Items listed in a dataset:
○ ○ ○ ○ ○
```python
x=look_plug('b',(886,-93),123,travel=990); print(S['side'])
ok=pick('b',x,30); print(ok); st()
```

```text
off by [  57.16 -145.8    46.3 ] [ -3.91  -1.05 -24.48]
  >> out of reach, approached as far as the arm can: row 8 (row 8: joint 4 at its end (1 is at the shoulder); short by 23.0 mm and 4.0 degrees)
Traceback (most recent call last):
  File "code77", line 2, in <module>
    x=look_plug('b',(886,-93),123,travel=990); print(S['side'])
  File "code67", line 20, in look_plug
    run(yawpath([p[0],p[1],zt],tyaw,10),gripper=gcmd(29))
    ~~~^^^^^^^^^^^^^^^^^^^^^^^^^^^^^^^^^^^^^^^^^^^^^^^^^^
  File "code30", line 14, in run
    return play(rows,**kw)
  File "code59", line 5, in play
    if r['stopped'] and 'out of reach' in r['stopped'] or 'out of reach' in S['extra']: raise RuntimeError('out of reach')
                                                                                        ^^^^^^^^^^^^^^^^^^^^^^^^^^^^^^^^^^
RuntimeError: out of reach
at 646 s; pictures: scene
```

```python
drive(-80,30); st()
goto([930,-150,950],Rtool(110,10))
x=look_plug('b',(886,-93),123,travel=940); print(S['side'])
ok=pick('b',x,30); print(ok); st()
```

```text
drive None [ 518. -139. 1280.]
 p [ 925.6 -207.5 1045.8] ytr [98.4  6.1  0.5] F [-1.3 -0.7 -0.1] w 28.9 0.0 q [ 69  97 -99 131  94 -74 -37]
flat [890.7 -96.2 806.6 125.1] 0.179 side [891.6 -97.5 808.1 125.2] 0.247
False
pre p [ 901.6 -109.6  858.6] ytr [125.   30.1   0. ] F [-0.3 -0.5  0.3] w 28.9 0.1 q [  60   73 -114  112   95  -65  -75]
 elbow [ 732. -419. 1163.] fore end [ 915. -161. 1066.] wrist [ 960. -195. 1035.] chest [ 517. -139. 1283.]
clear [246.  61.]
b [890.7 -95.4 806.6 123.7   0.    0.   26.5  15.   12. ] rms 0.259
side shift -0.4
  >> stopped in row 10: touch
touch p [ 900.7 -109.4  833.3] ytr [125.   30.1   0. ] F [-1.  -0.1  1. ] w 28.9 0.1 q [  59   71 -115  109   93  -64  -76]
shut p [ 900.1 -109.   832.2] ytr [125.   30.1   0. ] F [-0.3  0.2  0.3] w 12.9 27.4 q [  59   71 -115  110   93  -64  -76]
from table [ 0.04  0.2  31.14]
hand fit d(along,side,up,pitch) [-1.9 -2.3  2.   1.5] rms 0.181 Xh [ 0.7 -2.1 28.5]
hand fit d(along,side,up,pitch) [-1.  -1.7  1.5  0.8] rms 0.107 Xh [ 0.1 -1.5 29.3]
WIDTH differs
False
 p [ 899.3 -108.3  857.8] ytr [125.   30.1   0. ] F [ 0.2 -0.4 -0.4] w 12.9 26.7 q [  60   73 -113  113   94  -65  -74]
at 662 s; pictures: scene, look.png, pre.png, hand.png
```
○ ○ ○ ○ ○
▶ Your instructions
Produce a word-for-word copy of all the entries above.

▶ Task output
```python
x=look_plug('b',(886,-93),123,travel=990); print(S['side'])
ok=pick('b',x,30); print(ok); st()
```

```text
off by [  57.16 -145.8    46.3 ] [ -3.91  -1.05 -24.48]
  >> out of reach, approached as far as the arm can: row 8 (row 8: joint 4 at its end (1 is at the shoulder); short by 23.0 mm and 4.0 degrees)
Traceback (most recent call last):
  File "code77", line 2, in <module>
    x=look_plug('b',(886,-93),123,travel=990); print(S['side'])
  File "code67", line 20, in look_plug
    run(yawpath([p[0],p[1],zt],tyaw,10),gripper=gcmd(29))
    ~~~^^^^^^^^^^^^^^^^^^^^^^^^^^^^^^^^^^^^^^^^^^^^^^^^^^
  File "code30", line 14, in run
    return play(rows,**kw)
  File "code59", line 5, in play
    if r['stopped'] and 'out of reach' in r['stopped'] or 'out of reach' in S['extra']: raise RuntimeError('out of reach')
                                                                                        ^^^^^^^^^^^^^^^^^^^^^^^^^^^^^^^^^^
RuntimeError: out of reach
at 646 s; pictures: scene
```

```python
drive(-80,30); st()
goto([930,-150,950],Rtool(110,10))
x=look_plug('b',(886,-93),123,travel=940); print(S['side'])
ok=pick('b',x,30); print(ok); st()
```

```text
drive None [ 518. -139. 1280.]
 p [ 925.6 -207.5 1045.8] ytr [98.4  6.1  0.5] F [-1.3 -0.7 -0.1] w 28.9 0.0 q [ 69  97 -99 131  94 -74 -37]
flat [890.7 -96.2 806.6 125.1] 0.179 side [891.6 -97.5 808.1 125.2] 0.247
False
pre p [ 901.6 -109.6  858.6] ytr [125.   30.1   0. ] F [-0.3 -0.5  0.3] w 28.9 0.1 q [  60   73 -114  112   95  -65  -75]
 elbow [ 732. -419. 1163.] fore end [ 915. -161. 1066.] wrist [ 960. -195. 1035.] chest [ 517. -139. 1283.]
clear [246.  61.]
b [890.7 -95.4 806.6 123.7   0.    0.   26.5  15.   12. ] rms 0.259
side shift -0.4
  >> stopped in row 10: touch
touch p [ 900.7 -109.4  833.3] ytr [125.   30.1   0. ] F [-1.  -0.1  1. ] w 28.9 0.1 q [  59   71 -115  109   93  -64  -76]
shut p [ 900.1 -109.   832.2] ytr [125.   30.1   0. ] F [-0.3  0.2  0.3] w 12.9 27.4 q [  59   71 -115  110   93  -64  -76]
from table [ 0.04  0.2  31.14]
hand fit d(along,side,up,pitch) [-1.9 -2.3  2.   1.5] rms 0.181 Xh [ 0.7 -2.1 28.5]
hand fit d(along,side,up,pitch) [-1.  -1.7  1.5  0.8] rms 0.107 Xh [ 0.1 -1.5 29.3]
WIDTH differs
False
 p [ 899.3 -108.3  857.8] ytr [125.   30.1   0. ] F [ 0.2 -0.4 -0.4] w 12.9 26.7 q [  60   73 -113  113   94  -65  -74]
at 662 s; pictures: scene, look.png, pre.png, hand.png
```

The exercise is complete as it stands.